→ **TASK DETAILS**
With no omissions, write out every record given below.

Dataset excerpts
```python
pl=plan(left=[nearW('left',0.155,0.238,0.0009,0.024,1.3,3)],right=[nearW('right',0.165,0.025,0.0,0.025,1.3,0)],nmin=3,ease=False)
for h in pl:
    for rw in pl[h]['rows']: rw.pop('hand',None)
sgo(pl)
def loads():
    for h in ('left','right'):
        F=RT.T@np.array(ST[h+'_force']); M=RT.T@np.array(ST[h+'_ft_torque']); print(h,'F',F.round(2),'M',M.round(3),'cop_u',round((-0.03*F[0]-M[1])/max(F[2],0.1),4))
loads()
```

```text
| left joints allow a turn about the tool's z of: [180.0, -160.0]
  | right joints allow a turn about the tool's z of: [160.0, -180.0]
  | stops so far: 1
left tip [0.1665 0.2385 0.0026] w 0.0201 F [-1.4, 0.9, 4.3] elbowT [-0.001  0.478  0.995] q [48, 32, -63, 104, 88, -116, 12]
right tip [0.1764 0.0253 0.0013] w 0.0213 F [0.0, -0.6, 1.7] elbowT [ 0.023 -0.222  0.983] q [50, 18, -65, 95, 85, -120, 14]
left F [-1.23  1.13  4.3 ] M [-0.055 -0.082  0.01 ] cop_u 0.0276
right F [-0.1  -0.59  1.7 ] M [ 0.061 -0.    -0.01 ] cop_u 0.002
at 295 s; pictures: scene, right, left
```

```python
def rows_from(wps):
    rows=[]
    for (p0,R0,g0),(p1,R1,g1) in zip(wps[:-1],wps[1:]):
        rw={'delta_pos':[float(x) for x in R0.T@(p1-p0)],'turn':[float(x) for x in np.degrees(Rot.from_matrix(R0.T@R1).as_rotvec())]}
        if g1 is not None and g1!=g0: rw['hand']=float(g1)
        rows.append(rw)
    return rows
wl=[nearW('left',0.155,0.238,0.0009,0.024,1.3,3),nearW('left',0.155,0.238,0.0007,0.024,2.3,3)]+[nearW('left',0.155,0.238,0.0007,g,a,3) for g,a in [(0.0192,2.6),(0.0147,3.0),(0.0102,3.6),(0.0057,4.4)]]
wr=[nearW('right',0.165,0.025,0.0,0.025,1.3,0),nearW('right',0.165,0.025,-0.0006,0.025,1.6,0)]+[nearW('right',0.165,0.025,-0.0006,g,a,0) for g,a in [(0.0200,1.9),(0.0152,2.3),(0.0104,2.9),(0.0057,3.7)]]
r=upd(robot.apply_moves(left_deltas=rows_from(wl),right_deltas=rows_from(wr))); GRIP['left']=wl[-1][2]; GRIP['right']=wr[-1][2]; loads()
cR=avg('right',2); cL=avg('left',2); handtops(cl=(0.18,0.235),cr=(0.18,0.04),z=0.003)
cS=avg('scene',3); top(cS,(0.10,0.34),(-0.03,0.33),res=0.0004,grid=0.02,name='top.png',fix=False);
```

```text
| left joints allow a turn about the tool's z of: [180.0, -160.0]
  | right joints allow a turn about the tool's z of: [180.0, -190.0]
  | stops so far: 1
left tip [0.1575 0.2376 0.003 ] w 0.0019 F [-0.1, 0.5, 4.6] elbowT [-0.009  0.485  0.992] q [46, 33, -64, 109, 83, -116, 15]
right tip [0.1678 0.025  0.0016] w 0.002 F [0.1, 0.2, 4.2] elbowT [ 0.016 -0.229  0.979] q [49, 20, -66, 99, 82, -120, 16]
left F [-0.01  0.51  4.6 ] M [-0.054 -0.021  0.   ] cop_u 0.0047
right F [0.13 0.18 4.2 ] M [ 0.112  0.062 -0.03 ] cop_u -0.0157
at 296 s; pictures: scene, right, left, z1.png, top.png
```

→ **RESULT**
```python
pl=plan(left=[nearW('left',0.155,0.238,0.0009,0.024,1.3,3)],right=[nearW('right',0.165,0.025,0.0,0.025,1.3,0)],nmin=3,ease=False)
for h in pl:
    for rw in pl[h]['rows']: rw.pop('hand',None)
sgo(pl)
def loads():
    for h in ('left','right'):
        F=RT.T@np.array(ST[h+'_force']); M=RT.T@np.array(ST[h+'_ft_torque']); print(h,'F',F.round(2),'M',M.round(3),'cop_u',round((-0.03*F[0]-M[1])/max(F[2],0.1),4))
loads()
```

```text
| left joints allow a turn about the tool's z of: [180.0, -160.0]
  | right joints allow a turn about the tool's z of: [160.0, -180.0]
  | stops so far: 1
left tip [0.1665 0.2385 0.0026] w 0.0201 F [-1.4, 0.9, 4.3] elbowT [-0.001  0.478  0.995] q [48, 32, -63, 104, 88, -116, 12]
right tip [0.1764 0.0253 0.0013] w 0.0213 F [0.0, -0.6, 1.7] elbowT [ 0.023 -0.222  0.983] q [50, 18, -65, 95, 85, -120, 14]
left F [-1.23  1.13  4.3 ] M [-0.055 -0.082  0.01 ] cop_u 0.0276
right F [-0.1  -0.59  1.7 ] M [ 0.061 -0.    -0.01 ] cop_u 0.002
at 295 s; pictures: scene, right, left
```

```python
def rows_from(wps):
    rows=[]
    for (p0,R0,g0),(p1,R1,g1) in zip(wps[:-1],wps[1:]):
        rw={'delta_pos':[float(x) for x in R0.T@(p1-p0)],'turn':[float(x) for x in np.degrees(Rot.from_matrix(R0.T@R1).as_rotvec())]}
        if g1 is not None and g1!=g0: rw['hand']=float(g1)
        rows.append(rw)
    return rows
wl=[nearW('left',0.155,0.238,0.0009,0.024,1.3,3),nearW('left',0.155,0.238,0.0007,0.024,2.3,3)]+[nearW('left',0.155,0.238,0.0007,g,a,3) for g,a in [(0.0192,2.6),(0.0147,3.0),(0.0102,3.6),(0.0057,4.4)]]
wr=[nearW('right',0.165,0.025,0.0,0.025,1.3,0),nearW('right',0.165,0.025,-0.0006,0.025,1.6,0)]+[nearW('right',0.165,0.025,-0.0006,g,a,0) for g,a in [(0.0200,1.9),(0.0152,2.3),(0.0104,2.9),(0.0057,3.7)]]
r=upd(robot.apply_moves(left_deltas=rows_from(wl),right_deltas=rows_from(wr))); GRIP['left']=wl[-1][2]; GRIP['right']=wr[-1][2]; loads()
cR=avg('right',2); cL=avg('left',2); handtops(cl=(0.18,0.235),cr=(0.18,0.04),z=0.003)
cS=avg('scene',3); top(cS,(0.10,0.34),(-0.03,0.33),res=0.0004,grid=0.02,name='top.png',fix=False);
```

```text
| left joints allow a turn about the tool's z of: [180.0, -160.0]
  | right joints allow a turn about the tool's z of: [180.0, -190.0]
  | stops so far: 1
left tip [0.1575 0.2376 0.003 ] w 0.0019 F [-0.1, 0.5, 4.6] elbowT [-0.009  0.485  0.992] q [46, 33, -64, 109, 83, -116, 15]
right tip [0.1678 0.025  0.0016] w 0.002 F [0.1, 0.2, 4.2] elbowT [ 0.016 -0.229  0.979] q [49, 20, -66, 99, 82, -120, 16]
left F [-0.01  0.51  4.6 ] M [-0.054 -0.021  0.   ] cop_u 0.0047
right F [0.13 0.18 4.2 ] M [ 0.112  0.062 -0.03 ] cop_u -0.0157
at 296 s; pictures: scene, right, left, z1.png, top.png
```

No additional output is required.